The sudden micro-lockdowns imposed by the states in this country might have a concerning impact on the revival of the economy as a whole. Several indicators since June have shown that the growth has deteriorated leading to the Central government’s worries. Factors like the severe cash crunch, interrupted supply chains, migrant labour crisis and more pose a long road for the country to revive its economy completely. People grappling with the fear of the Coronavirus and how long it will stay us, all of that is also adding to the concerns.
Will the economy revive amid micro-lockdowns and virus fear? This is the most important question that needs to be answered.
The Centre worried about the revival
Policymakers and the Centre have been worried sick as COVID-19 and the sudden and selective lockdowns by various states in the country have stunted economic growth. The recovery might have lost momentum, say a lot of experts looking at several growth factors since the gradual opening up of the nationwide lockdown. This is a matter of serious discussion at the parliament currently. The 20 lakh crore Aatmanirbhar economic stimulus package announced by the Prime Minister might not have been sufficient say some, while others have hailed it, saying that is what was needed to uplift the immediate economic condition of the country. PM Modi has taken stock of what the package is dealing with and asked his ministries to look at the ground-level impact on the economic status of the nation. However, it has turned out to be quite difficult for the officials to pinpoint and determine as the Centre’s Unlock 2.0 guidelines are in place along with the state’s health guidelines which are each to their own. “These could derail the recovery,” a government official told the Economic Times. These are “certainly a setback”, said another.

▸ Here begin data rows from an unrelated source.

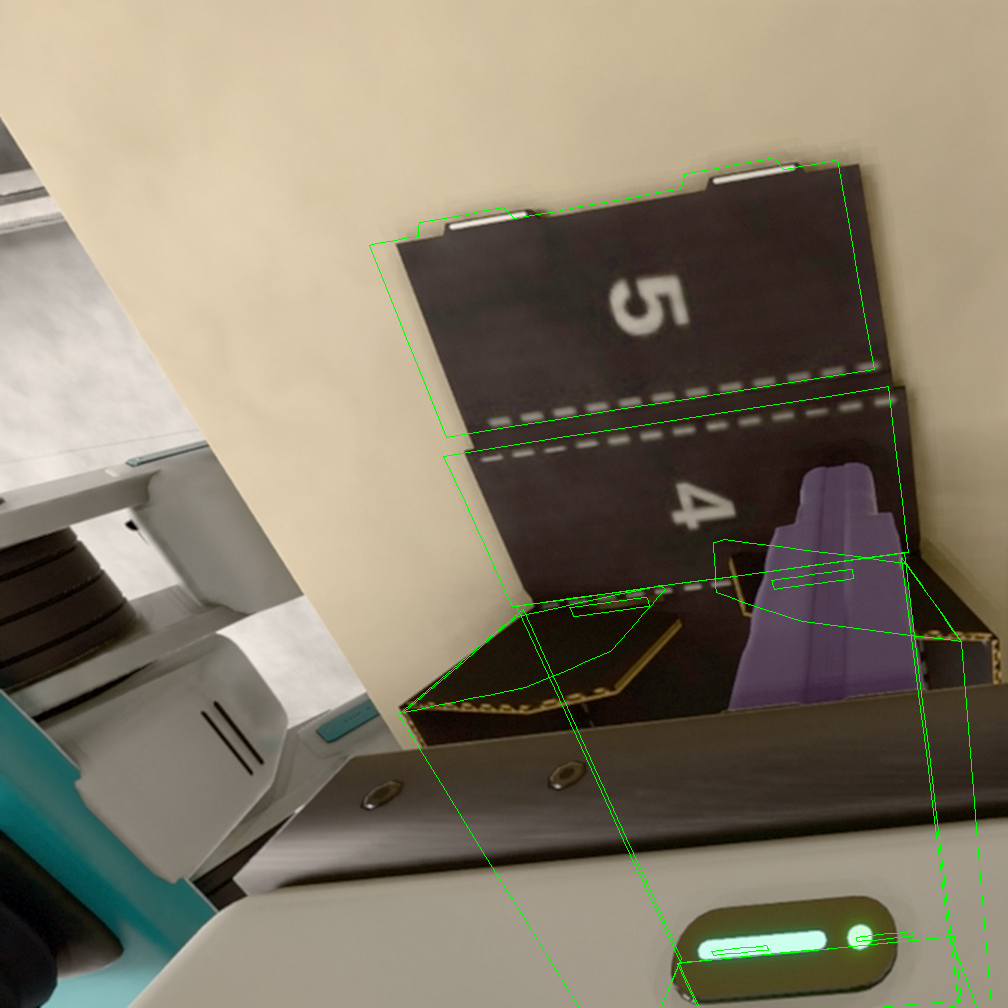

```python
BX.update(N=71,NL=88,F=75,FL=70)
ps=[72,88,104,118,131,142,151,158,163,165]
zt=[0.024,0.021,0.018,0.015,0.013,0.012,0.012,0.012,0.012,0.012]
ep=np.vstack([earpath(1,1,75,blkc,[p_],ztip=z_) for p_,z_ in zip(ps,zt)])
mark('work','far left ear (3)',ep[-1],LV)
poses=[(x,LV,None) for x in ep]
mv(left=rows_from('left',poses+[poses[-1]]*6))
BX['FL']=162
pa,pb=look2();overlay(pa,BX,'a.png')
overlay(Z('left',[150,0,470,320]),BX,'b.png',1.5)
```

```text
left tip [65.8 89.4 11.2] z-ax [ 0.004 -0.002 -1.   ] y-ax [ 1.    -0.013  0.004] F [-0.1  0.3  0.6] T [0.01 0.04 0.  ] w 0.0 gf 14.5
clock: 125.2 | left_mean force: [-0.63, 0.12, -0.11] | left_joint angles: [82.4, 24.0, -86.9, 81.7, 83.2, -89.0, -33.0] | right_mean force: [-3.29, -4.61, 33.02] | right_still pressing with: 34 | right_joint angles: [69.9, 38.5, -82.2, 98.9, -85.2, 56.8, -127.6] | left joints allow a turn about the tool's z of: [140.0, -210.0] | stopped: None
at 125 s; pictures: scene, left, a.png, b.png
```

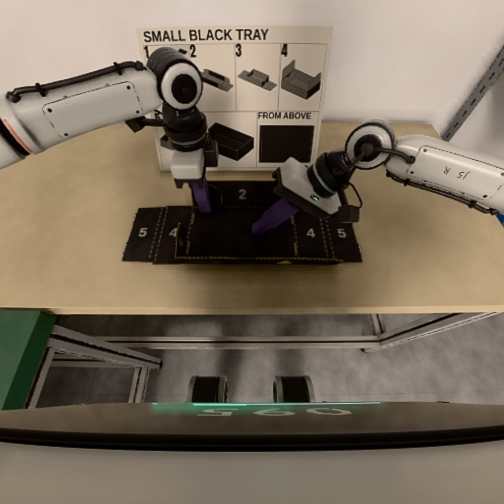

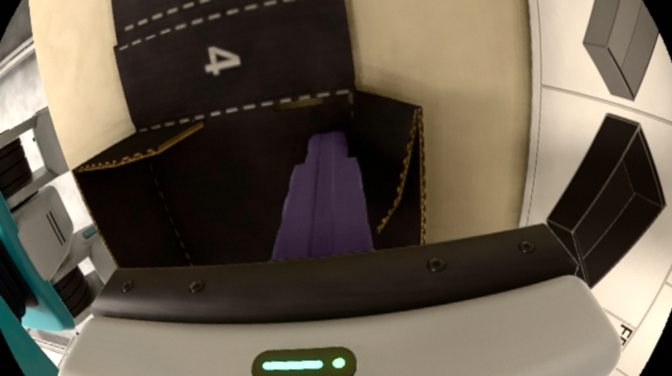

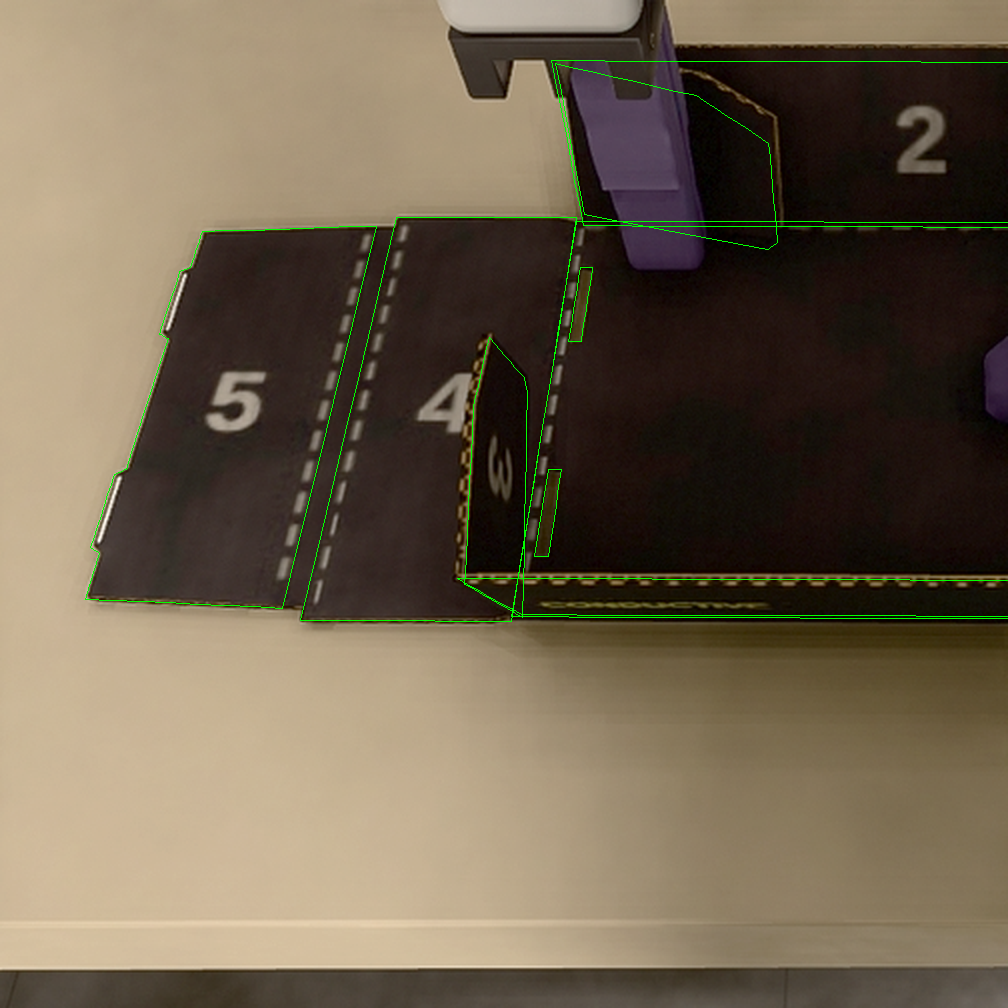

Recent data from surveys have suggested that there are a few factors which specifically show that the revival of the economy has been on a slowdown since July and then in August as well. One of the factors is mobility data acquired by Google and Apple. The data collected by them goes on to show that movement in urban areas has suffered in India over the last few weeks after they had increased in May 2020 and June 2020. “Overall India’s average reveals not much improvement in Workplace Mobility and in fact decline in mobility to grocery and pharmacy [stores] compared to Jun 2020. The Mobility Index reconfirms our fear of the economy losing much of the momentum in July with restricted and self-imposed mobility across states,” a recent report by State Bank of India’s (SBI) research wing stated.
Why so low?
A few other factors or economy-related signals have only made things worse and more complicated. For instance, bank credit is said to have been shrunk in the past month, according to Reserve Bank of India data. Another survey by the Central Bank has determined that consumers are wary about the revival of the Indian economy which has led to a one-of-a-kind low in confidence in the past month. However, the participants of the survey have also stated that they are hopeful for next year when it comes to the future economic prospects of the country. If we talk about the tax and government revenue aspects, GST collections in India have been gradually getting back to normal, with the Central government gaining a gross GST revenue of Rs 87,422 crore in the month of July. However, the above figure has been found out to be less than what was in July last year and even June this year.
Some good news, maybe?
The economy had begun seeing its decline much before the pandemic struck and our woes are more than over. It had already been on a downward spiral because of a decline in household consumption and investment in the private sector before COVID-19. In March itself the growth had slumped to a staggering 3.1 per cent although it was just about one week since the lockdown was placed, according to official government data released on May 30. To provide a spur, the Prime Minister had announced the stimulus package. Finance Minister Nirmala Sitharaman also announced numerous schemes and measures for MSMEs, which would eventually need handholding and accounts for 29 per cent of the country’s GDP by employing more than 120 million workers. The MSME sector has been worried about what will happen after the pandemic is over and they were not quite happy with the measures announced by the Centre. Their major concerns lie in the areas of capital and labour. Capital because we do not how much the government can put in to spur the growth of the sector as the economy was already slumping beforehand and labour because of the migrant workers’ crisis during the pandemic and the subsequent lockdown while sending them back home. “These reforms (announced by the government) are more medium-term in nature, and we, therefore, do not expect these to have an immediate impact on reviving growth,” Goldman Sachs economists Prachi Mishra and Andrew Tilton wrote in a research note on May 17.
As per a few other reports and surveys, there might have been a slight rise in the pace of economic activity in the first week of August, however, it has the chances of being hampered by a possible second wave of the virus leading to more lockdowns across the country or even the world. “However, the second wave of COVID-19 cases, combined with a ‘rolling wave’ in traditionally safer states (in the south and the east), increase risks of protracted quasi-lockdown measures and tempering of sequential improvement in the activity once the post-lockdown momentum ebbs,” wrote Sonal Varma and Aurodeep Nandi in the Nomura India Business Resumption Index.